Mrs. King was a dry-eyed frieze of heartbreak. At the funeral
this week, to be attended by many of the nation's and the world's
great men, her composure will be hard to match.
Highest Priority. For all the sense of personal loss that
pervaded the nation with his death, Martin Luther King's heritage
of nonviolence seemed to have endured its architect's demise.

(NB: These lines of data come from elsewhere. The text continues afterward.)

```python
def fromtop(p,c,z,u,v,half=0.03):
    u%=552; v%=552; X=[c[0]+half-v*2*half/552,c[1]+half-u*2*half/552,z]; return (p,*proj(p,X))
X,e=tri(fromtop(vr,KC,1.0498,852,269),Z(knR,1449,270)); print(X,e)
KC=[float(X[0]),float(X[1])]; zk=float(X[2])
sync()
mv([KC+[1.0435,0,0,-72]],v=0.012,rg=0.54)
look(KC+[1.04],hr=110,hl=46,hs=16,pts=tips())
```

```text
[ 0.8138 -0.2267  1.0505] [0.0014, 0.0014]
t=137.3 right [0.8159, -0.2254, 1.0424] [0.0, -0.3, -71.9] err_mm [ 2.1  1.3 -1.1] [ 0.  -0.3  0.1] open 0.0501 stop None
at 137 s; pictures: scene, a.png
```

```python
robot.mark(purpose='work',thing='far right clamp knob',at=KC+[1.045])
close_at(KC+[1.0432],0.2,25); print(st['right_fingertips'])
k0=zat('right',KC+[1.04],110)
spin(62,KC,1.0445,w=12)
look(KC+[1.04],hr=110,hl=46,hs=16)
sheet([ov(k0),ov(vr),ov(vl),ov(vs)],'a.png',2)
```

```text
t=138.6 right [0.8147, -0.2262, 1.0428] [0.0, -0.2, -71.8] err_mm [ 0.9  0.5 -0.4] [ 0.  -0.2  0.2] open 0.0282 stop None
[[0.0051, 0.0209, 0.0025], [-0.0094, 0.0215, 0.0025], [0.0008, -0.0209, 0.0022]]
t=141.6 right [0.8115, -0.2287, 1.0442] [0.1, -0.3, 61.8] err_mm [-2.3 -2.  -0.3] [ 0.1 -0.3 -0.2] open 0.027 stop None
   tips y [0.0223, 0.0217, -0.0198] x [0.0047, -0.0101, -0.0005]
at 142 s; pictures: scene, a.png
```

Those who predicted that racial pacifism had passed with him were
contradicted last week from Harlem to Watts, in Northern ghettos
and Southern grit towns, where black leasers and youths in great
numbers took to the tense streets and urged their brothers to
"cool it for the Doc." Mississippi's Charles Evers curbed a
Jackson rising with Kingly oratory. Even such hardcore militants
as Harlem Mau Mau Leader Charles 37X Kenyatta and Los Angeles'
Ron Karenga, the shaven-skulled boss of the "US," manned sound
trucks and passed resolutions calling for calm. Yet in the
unhappy racial climate of the U.S. today, that forbearance could
unravel with calamitous speed.
If the murder of Martin Luther King is not to further
polarize the racism, both black and white--decried only last
month by the President's riot commission--the nation will have to
accept the need for new programs, new laws and new attitudes
toward the Negro. As the commission concluded, "There can be no
higher priority for national action and no higher claim on the
nation's conscience."
____________________________________________________________
The Man in Room 5
He was not a very methodical murderer. U.S. Attorney General
Ramsey Clark, who descended on Memphis with 75 federal lawmen 14
hours after Martin Luther King was shot, said that the assassin
had shed an "unusually large" amount of physical and
psychological evidence.
In the frowzy--and unlocked--communal bathroom where the
killer waited for more than an hour before he could fire the
fatal shot, investigators found a handprint, a thumbprint and an
expended casing from his rifle. On the street outside the rooming
house, where he occupied Room 5 with a clear view of King's motel
across the way, he dropped his rifle and a blue overnight bag
containing some clothes. All of these items and imprints gave the
FBI and Memphis police a microscopic field day whose yield should
provide invaluable courtroom evidence.
Though few occupants of the rooming house who saw "John
Willard" might prove credible witnesses, there were several solid
citizens who distinctly recall his appearance and mannerisms. One
was Bessie Brewer, the rooming-house manager, who recalls quite
clearly the killer's looks, height (about 6 ft.), age (30-32),
build (roughly 165 lbs. and slender) and accent ("he spoke just
like any other Memphian," i.e., with a drawl). Other witnesses
recounted in detail how a man of that description ran from the
rooming house at the time of the shooting (6:01 p.m.), leaped
into a white Mustang with no front license plate (all Tennessee
cars have two), and then "laid rubber" up the road. Those clues
-- plus a total reward offer of $100,000 -- seemed more than
enough to turn up the killer.
The fact remains that the Memphis police -- there were 35 in
the immediate neighborhood -- muffed their best chance to capture
the killer during the minutes immediately after the shot. He
escaped in exactly the right direction: the entrance to the
rooming house fronted on a street just one block west of
Mulberry, across which the shooting occurred. Thus the gunman had
eluded the main concentration of police even before he hit the
street. Just why he dropped his weapon and overnight bag is a
mystery. Though the search spread to a six-state area (Alabama,
Arkansas, Kentucky, Mississippi, Missouri and Tennessee),
Attorney General Clark refused to predict an early arrest.